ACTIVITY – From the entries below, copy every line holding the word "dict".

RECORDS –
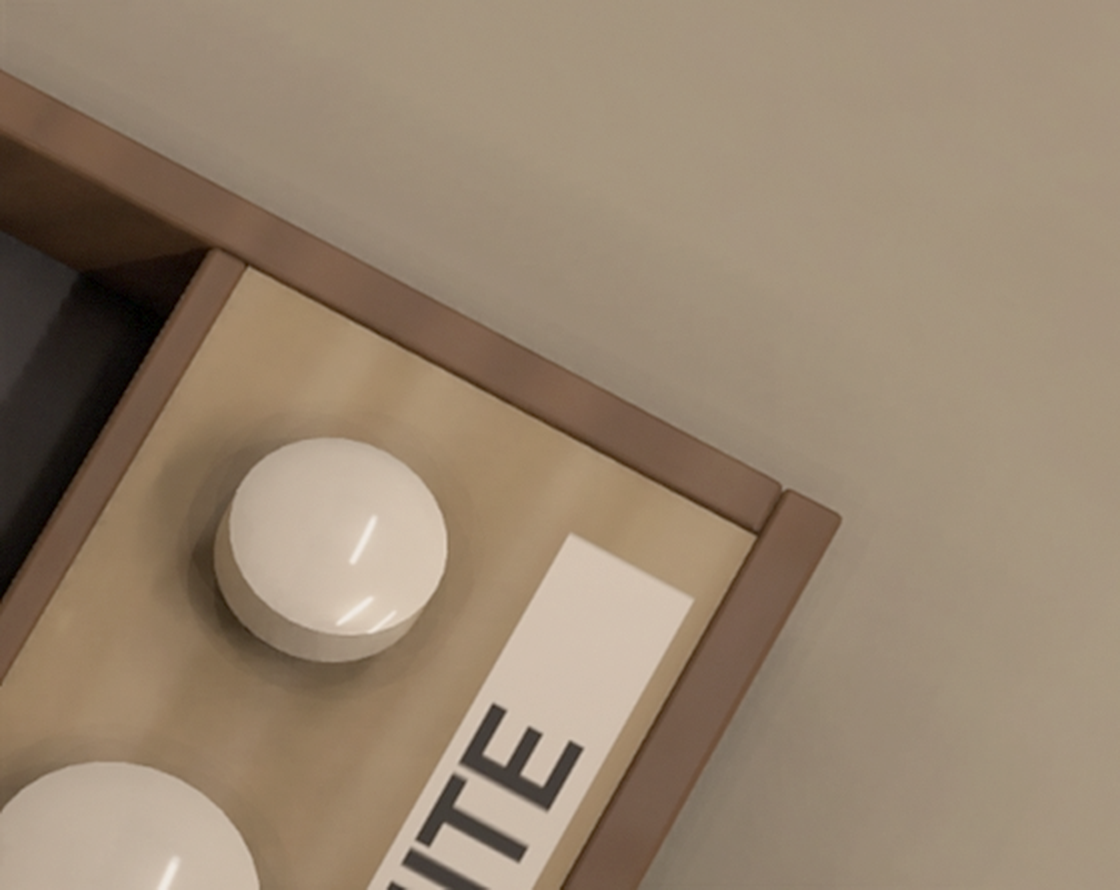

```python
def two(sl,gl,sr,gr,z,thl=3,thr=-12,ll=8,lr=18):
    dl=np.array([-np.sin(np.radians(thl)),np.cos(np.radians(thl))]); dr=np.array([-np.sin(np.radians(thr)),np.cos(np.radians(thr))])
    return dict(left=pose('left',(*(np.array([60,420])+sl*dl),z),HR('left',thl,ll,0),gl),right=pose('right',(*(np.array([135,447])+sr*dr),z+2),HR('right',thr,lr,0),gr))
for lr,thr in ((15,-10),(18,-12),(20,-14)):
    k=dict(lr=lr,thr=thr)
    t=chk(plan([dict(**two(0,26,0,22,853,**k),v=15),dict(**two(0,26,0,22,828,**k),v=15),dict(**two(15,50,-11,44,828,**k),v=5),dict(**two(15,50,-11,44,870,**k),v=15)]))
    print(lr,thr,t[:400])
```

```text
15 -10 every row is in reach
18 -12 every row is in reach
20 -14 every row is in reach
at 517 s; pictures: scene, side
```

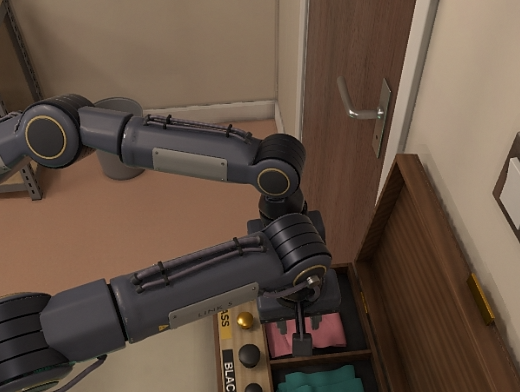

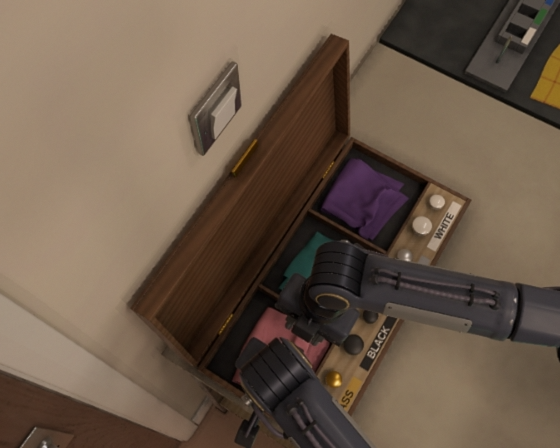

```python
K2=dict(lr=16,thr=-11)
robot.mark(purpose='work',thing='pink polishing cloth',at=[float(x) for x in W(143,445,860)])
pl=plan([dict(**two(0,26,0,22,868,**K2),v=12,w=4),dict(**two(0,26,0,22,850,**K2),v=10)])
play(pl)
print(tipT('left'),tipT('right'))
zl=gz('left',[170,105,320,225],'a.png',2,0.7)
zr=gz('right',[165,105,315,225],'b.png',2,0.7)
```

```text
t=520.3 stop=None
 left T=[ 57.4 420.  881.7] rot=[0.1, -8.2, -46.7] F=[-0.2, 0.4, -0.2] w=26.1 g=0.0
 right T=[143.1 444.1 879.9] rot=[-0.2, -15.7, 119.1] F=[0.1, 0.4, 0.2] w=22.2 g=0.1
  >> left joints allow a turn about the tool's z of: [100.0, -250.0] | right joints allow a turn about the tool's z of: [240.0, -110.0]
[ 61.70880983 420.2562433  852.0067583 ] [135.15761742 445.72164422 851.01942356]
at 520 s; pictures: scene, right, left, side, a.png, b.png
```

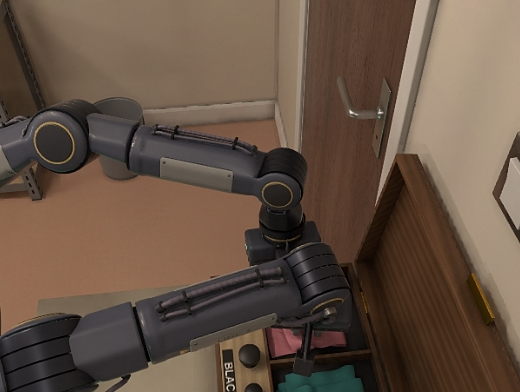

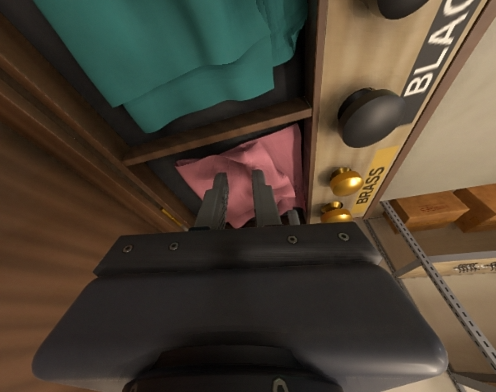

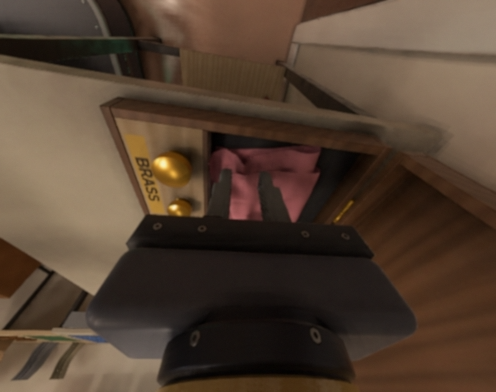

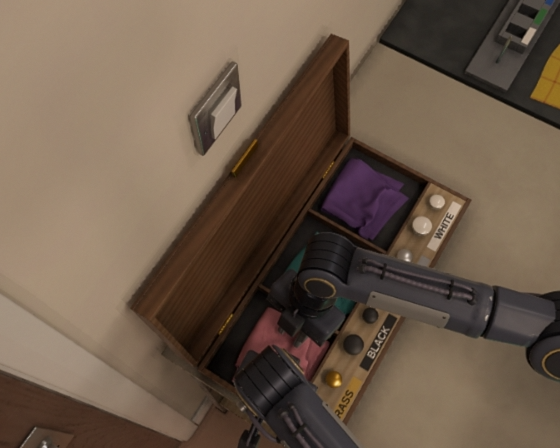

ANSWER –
    return dict(left=pose('left',(*(np.array([60,420])+sl*dl),z),HR('left',thl,ll,0),gl),right=pose('right',(*(np.array([135,447])+sr*dr),z+2),HR('right',thr,lr,0),gr))
    k=dict(lr=lr,thr=thr)
    t=chk(plan([dict(**two(0,26,0,22,853,**k),v=15),dict(**two(0,26,0,22,828,**k),v=15),dict(**two(15,50,-11,44,828,**k),v=5),dict(**two(15,50,-11,44,870,**k),v=15)]))
K2=dict(lr=16,thr=-11)
pl=plan([dict(**two(0,26,0,22,868,**K2),v=12,w=4),dict(**two(0,26,0,22,850,**K2),v=10)])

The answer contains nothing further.